Причём количество предприятий, которым поручалось изготовление различных элементов оборудования атомных станций, тоже ведь увеличилось. Начали строить «Атоммаш», вновь появилось много молодёжи, как писала наша пресса. Завод построен был очень неудачно. Качество специалистов, которым ещё предстояло осваивать свои профессии, оставляло желать много лучшего. Всё это было видно. Об этом писали много документов комсомольцы, которые организовывали при ЦК комсомола штаб, помогающий развитию атомной энергетики. Это было видно на станциях.
Особенно я был огорчён после посещения нескольких западных станций. Станция «Ловиса» в Финляндии была построена по нашей идеологии. Это была наша, собственно, станция. Только строилась она финскими строителями. Только выбросили всю нашу систему автоматизированного управления и поставили канадскую. Заменён целый ряд технологических средств — наши были исключены из эксплуатации, а поставлены либо шведские, либо свои собственные. Порядки, заведённые на этой станции, резко отличались от наших, начиная от входа на станцию, внешнего порядка на ней, до обучения персонала. На этой станции был нормальный тренажёр, на котором весь персонал проходил периодическое обучение и разыгрывал возможные ситуации, которые могут возникнуть на реакторе.
Поразило меня время, за которое на этой станции осуществлялась перегрузка. Очень интересно, персонал станции имел 45 человек, если мне память не изменяет, штата людей, которые занимались подготовкой перегрузки, то есть они планировали, кто из людей, не работающих на станции, должен в ней участвовать. Подбирали персонал. Договаривались о времени. Договаривались об инструменте. Договаривались о последовательности проводимых операций. Примерно в течение полугода велась очень тщательная разработка процедуры перегрузки. Зато самая перегрузка занимала 18-19 дней, в то время как у нас она занимает месяц-полтора, иногда и два месяца.

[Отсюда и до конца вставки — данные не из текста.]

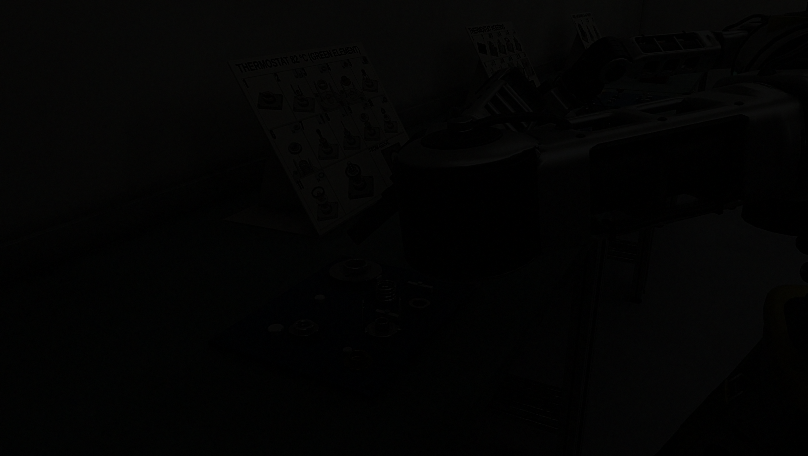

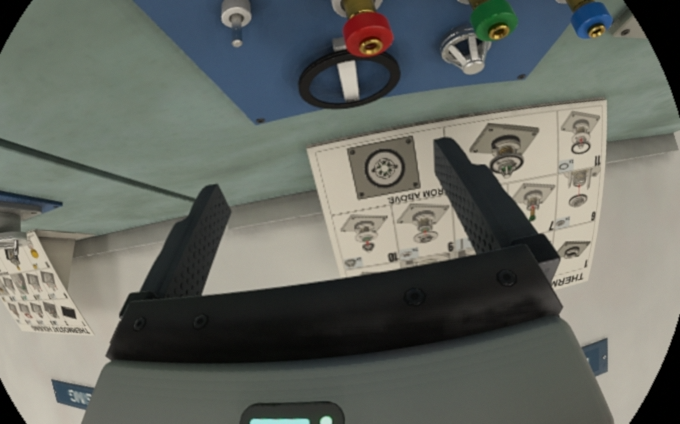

Зато оперативного персонала там существенно меньше, чем у нас. Внешне станция чиста. Станционные лаборатории оснащены. Всё это разительно отличалось от того, что имеем мы у себя в Советском Союзе.
Да, еще я хотел бы сказать о системах управления. Как только вспомнишь, как же управлялась наша атомная энергетика: Минэнерго, с его главками; Минсредмаш, с его главками; Главный конструктор; Научный руководитель; на всех уровнях специалисты (от начальника лаборатории до директора института) могли запрашивать информацию, вмешиваться в работу станции, писать докладные, чего-то такое предлагать, излагать; многочисленные ведомственные Советы, на которых чего-то обсуждалось… Всё это было очень не стройно, не организованно и не представляло из себя какого-то единого естественного рабочего процесса, а каждый раз было откликом на некоторое техническое предложение, или на некоторую аварию, или на некоторую предаварийную ситуацию.

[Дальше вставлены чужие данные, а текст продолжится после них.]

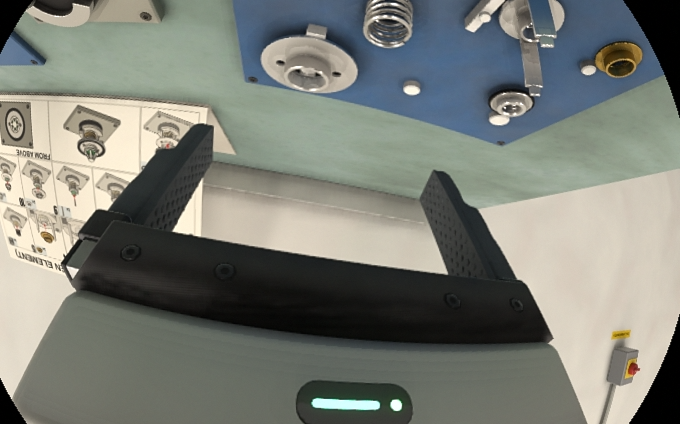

Всё это создавало впечатление какой-то неряшливости и какого-то массового движения в неорганизованных работах в области атомной энергетики.

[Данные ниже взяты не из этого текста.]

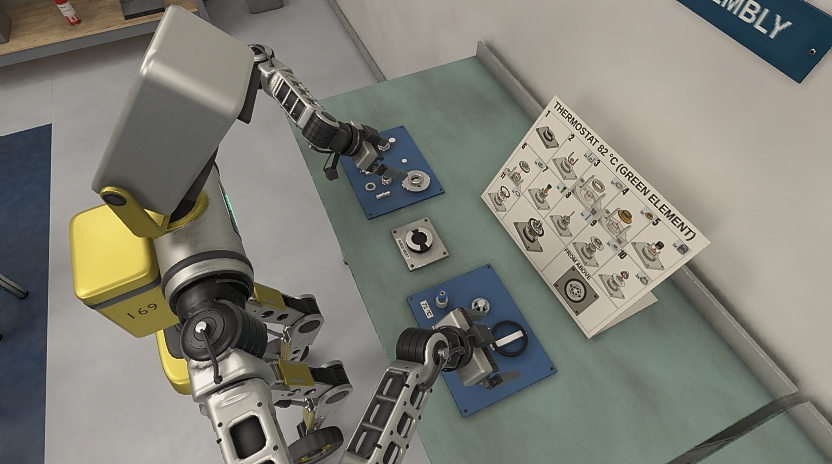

Я, кстати, это менее остро чувствовал, ведь мои собственные функции сводились к тому, чтобы определять в энергетической комиссии темпы ввода атомных электростанций, ход событий, структуру атомной энергетики. Это всё-таки были перспективные вопросы. А текущей деятельности я касался косвенно в силу того, что это не было моей профессией, тем более, не было мне поручено.